Written For The Australian - If retirement beckons but you’re still paying off a mortgage here’s what you can do
More than half of Australian homeowners aged 55 to 64 are still carrying a mortgage. That's a 135 per cent jump on 20 years ago — and it's completely reshaping what retirement looks like in this country.
Before anyone starts shaking their head at supposedly reckless Boomers, look at the numbers. House prices are up nearly 200 per cent over two decades while wages have only grown 80 per cent. People are buying later, divorcing more, and helping their kids into property via the "bank of mum and dad." Of course debt is following them into retirement.
So what can you actually do about it?
The most common play I see is downsizing. Selling the family home and buying a townhouse or apartment nearby often frees up hundreds of thousands. And there's a very useful sweetener — the downsizer contribution lets each spouse tip up to $300,000 into super, with no upper age limit, provided you've owned the home for 10 years and are at least 55.
If you'd rather not move, super itself becomes the tool. Once you're 60 and retired, drawing a lump sum to wipe a mortgage gives you what is effectively a guaranteed 6 to 7 per cent return — better than betting on markets. Up to $1.9m can come out tax free. But tread carefully — unexpected medical bills or strata special levies can blow a hole in your plans.

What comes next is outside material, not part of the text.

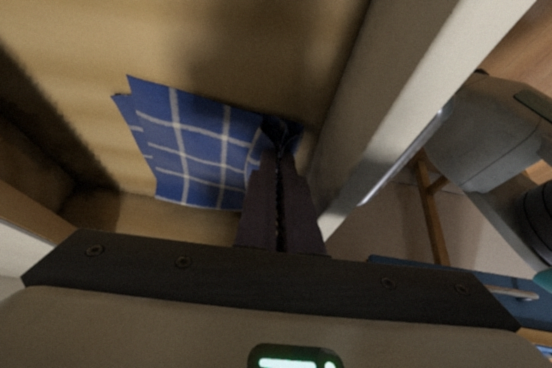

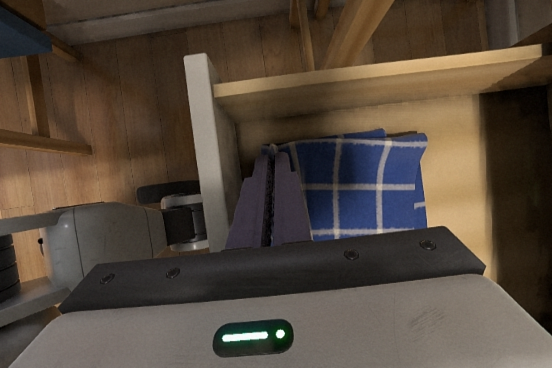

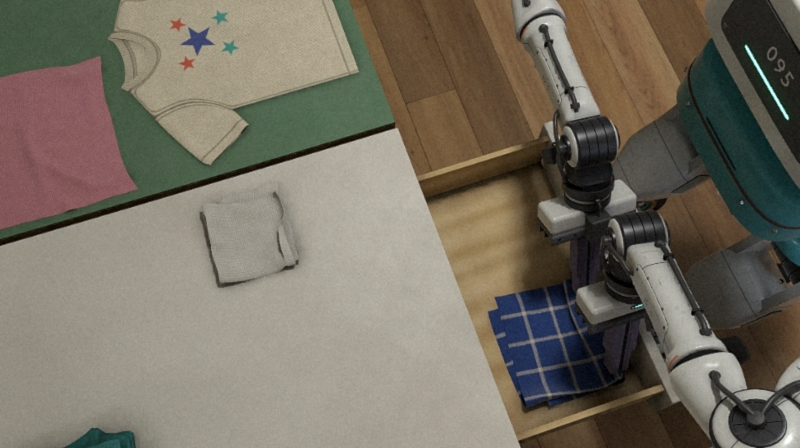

One quirk worth knowing: the aged pension uses an assets test, not a net assets test. Home-loan balances are ignored. So using super to pay down the mortgage can actually improve your pension entitlement.
And for the creative, "granny flat" arrangements — gifting money to your kids in exchange for a right to live in their home — can double as an early inheritance and a Centrelink strategy.
The honest truth? For those nearing retirement, options exist but they involve trade-offs. For younger Australians reading over their parents' shoulders, the lesson is simple: buy earlier if you possibly can.